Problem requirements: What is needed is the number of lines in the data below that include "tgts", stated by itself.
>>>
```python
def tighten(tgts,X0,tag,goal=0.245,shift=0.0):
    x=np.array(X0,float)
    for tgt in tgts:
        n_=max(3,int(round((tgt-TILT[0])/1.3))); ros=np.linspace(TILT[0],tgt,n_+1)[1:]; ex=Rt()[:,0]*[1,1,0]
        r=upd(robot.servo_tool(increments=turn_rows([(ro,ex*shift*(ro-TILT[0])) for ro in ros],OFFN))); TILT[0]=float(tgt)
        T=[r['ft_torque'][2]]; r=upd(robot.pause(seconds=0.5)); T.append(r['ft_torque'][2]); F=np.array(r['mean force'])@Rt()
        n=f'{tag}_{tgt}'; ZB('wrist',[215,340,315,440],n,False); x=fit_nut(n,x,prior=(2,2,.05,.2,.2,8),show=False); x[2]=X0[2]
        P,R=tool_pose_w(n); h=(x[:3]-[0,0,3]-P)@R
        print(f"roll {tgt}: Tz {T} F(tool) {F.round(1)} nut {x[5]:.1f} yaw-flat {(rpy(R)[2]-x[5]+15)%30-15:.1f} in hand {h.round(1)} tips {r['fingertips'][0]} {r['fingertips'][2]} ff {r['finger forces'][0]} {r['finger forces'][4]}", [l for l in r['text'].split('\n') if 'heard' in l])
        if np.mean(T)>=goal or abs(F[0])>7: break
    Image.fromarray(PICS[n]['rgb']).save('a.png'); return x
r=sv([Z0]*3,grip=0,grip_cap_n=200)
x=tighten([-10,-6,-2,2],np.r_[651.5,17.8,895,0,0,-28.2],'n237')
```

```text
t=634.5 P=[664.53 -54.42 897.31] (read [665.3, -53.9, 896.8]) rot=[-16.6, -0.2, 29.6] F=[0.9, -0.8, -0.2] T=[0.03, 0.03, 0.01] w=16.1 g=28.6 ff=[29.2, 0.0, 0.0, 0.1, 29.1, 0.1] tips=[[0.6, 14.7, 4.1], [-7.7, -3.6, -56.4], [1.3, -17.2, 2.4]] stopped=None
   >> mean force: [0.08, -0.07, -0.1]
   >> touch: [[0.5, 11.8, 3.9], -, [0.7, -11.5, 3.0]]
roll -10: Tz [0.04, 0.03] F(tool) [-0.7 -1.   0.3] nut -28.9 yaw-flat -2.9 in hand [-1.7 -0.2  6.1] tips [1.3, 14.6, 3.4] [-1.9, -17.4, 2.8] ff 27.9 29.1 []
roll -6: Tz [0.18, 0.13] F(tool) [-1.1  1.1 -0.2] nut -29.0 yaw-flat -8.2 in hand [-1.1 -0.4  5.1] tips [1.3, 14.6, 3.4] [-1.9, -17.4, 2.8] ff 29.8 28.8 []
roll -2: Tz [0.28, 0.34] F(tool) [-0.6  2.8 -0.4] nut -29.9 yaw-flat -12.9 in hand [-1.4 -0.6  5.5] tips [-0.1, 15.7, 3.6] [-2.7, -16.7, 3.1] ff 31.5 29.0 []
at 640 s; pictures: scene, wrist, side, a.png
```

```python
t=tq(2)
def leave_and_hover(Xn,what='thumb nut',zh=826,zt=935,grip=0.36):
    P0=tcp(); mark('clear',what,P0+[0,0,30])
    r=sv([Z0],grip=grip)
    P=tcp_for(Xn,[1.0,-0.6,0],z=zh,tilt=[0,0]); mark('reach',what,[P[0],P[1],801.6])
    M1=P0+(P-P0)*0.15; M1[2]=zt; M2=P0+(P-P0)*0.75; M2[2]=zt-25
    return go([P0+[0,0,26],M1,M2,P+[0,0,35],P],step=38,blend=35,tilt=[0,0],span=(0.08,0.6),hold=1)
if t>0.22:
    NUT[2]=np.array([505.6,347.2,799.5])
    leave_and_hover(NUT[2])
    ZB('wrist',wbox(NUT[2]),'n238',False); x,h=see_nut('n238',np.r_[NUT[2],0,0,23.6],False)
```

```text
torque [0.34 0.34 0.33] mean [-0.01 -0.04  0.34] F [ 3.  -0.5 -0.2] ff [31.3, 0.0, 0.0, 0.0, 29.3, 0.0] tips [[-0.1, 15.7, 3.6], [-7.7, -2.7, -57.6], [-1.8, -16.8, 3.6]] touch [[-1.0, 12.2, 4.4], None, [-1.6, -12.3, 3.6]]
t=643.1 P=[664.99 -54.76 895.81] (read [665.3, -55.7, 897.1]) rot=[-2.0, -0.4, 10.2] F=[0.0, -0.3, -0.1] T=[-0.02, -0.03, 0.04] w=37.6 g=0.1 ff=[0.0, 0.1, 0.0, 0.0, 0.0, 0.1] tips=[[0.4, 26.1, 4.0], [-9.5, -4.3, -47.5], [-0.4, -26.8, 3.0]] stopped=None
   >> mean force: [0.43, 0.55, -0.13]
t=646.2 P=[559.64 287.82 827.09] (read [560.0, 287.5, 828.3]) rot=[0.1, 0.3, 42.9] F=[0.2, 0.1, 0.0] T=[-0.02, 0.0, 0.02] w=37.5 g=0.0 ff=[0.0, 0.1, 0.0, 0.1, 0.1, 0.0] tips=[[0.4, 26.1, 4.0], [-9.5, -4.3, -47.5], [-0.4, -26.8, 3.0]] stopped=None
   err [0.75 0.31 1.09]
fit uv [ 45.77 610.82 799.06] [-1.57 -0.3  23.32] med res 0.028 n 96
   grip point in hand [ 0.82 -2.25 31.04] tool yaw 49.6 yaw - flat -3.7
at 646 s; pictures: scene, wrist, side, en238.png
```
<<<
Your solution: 2